Sunday, January 4, 2009

STOP TORTURING ME with your MOLLY DECOR!!

I spent some time last week with an acquaintance. It wasn't time I chose to spend, it was time required and requested, and I accepted, not knowing I would be spending time with this certain acquaintance.....but alas, I found myself there, spending the time, and.....well, just read this....

The conversation was OK, and I was semi-engaged in it. Suddenly, out of nowhere, I was singled out, and addressed with 'YOU have to see what my friend gave me for Christmas, YOU would love it.'

With a semi-forced smile and the 'Oh really, what is it?' that was DUE, but not sincere, I responded.

Then I was HIT with this BRICK, and I was truly blown away with NO IDEA of how to respond in a polite way.

'She made me a PLAQUE for my living room that says 'Having Everything is Believing that you DO.' Please understand, it didn't end there. She went on about what a great saying it is, and that she loves it SO MUCH.

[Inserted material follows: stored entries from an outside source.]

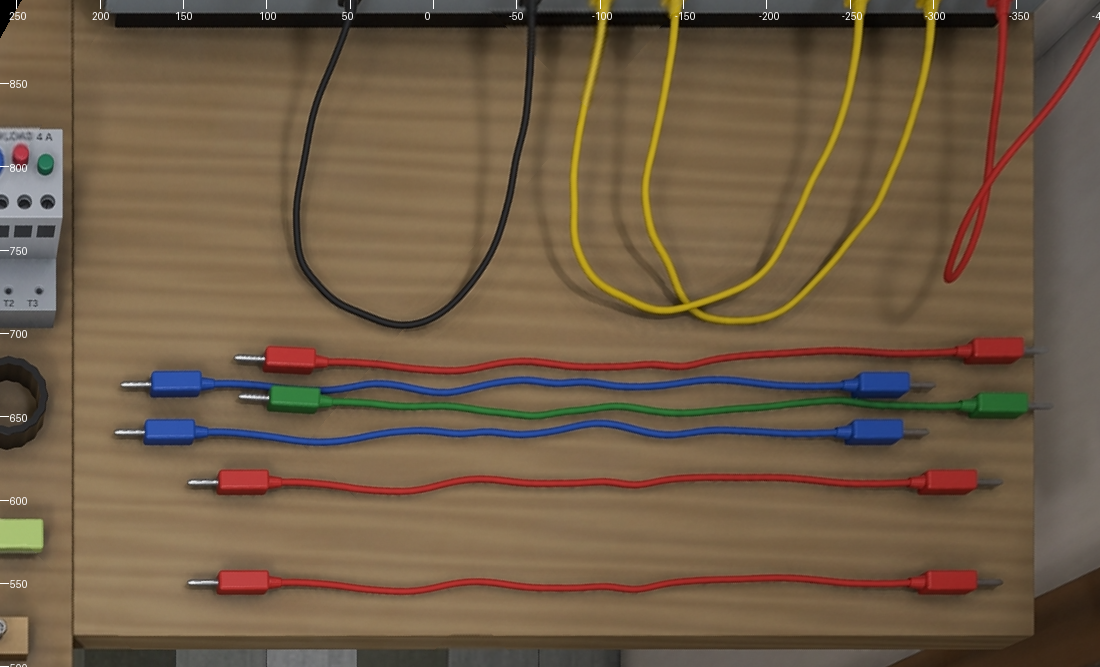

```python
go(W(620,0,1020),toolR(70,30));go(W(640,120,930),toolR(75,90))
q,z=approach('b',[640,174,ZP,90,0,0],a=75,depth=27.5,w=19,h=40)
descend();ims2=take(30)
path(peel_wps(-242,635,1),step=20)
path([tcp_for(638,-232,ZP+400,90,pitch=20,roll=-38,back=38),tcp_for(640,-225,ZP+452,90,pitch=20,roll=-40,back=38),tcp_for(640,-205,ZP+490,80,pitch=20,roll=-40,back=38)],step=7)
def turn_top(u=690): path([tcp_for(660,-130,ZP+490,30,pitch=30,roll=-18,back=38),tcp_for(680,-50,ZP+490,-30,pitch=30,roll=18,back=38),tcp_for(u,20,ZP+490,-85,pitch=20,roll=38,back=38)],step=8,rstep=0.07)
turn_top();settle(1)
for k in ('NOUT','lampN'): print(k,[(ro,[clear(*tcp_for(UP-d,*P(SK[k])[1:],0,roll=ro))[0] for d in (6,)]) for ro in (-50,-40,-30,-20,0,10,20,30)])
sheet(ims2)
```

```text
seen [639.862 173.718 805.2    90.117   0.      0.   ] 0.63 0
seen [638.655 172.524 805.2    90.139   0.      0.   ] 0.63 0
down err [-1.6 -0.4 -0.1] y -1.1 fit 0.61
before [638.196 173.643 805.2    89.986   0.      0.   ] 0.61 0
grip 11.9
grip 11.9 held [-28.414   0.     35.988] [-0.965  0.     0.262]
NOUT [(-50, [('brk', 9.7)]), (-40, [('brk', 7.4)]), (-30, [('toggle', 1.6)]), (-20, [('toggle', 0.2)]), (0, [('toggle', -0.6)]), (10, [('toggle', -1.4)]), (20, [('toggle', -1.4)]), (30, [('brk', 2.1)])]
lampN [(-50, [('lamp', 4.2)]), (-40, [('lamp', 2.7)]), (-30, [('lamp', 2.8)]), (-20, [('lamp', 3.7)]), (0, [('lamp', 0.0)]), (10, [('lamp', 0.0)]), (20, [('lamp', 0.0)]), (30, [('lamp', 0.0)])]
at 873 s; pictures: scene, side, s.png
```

I just listened. I waited for the Nonsense to STOP. Then I said something like 'Isn't it awesome when your friends know you SO WELL? I'm glad you are excited about it.'

Yup. I had to say something like that. Why do people corner me with this kind of emotional bombardment? First, I HATE THAT CRAP!!! Seriously. I HATE IT! How am I supposed to act excited about this stuff? I despise it on principal.

I'm also totally PISSED that the saying excites her. Why? I don't know. It totally bugs me. Having Everything is Believing that you do? Why do the Women of our time play these kind of mind games with themselves? This is self-trickery. And, why does she want everything to the point that she has to start the mind games in the first place? Does she really want everything? To me, this thing is just a complaint....a whiny, housewife with a grudge that wants to pull it off as a Holier-than-thou sort of self denial program.
Is this some sort of Mormon culture thing that I've been blissfully unaware 0f?

Having everything means getting rid of the tacky decor with the Stupid A saying on it. Seriously CHICK, occupy your thoughts with something more meaningful......print that on a plaque and hang it in your living room!
I still feel tortured that I even had this experience...sometimes, I just don't want to talk to people about their chotchsky's. I don't have an interest in what you hang on your walls, but I can assure you, when it's stuff like this, your better off keeping your TASTE to yourself.
(Confession - I do have a plaque in my house.....it's in my Son's room......but it says 'WILD THING, I THINK I LOVE YOU!)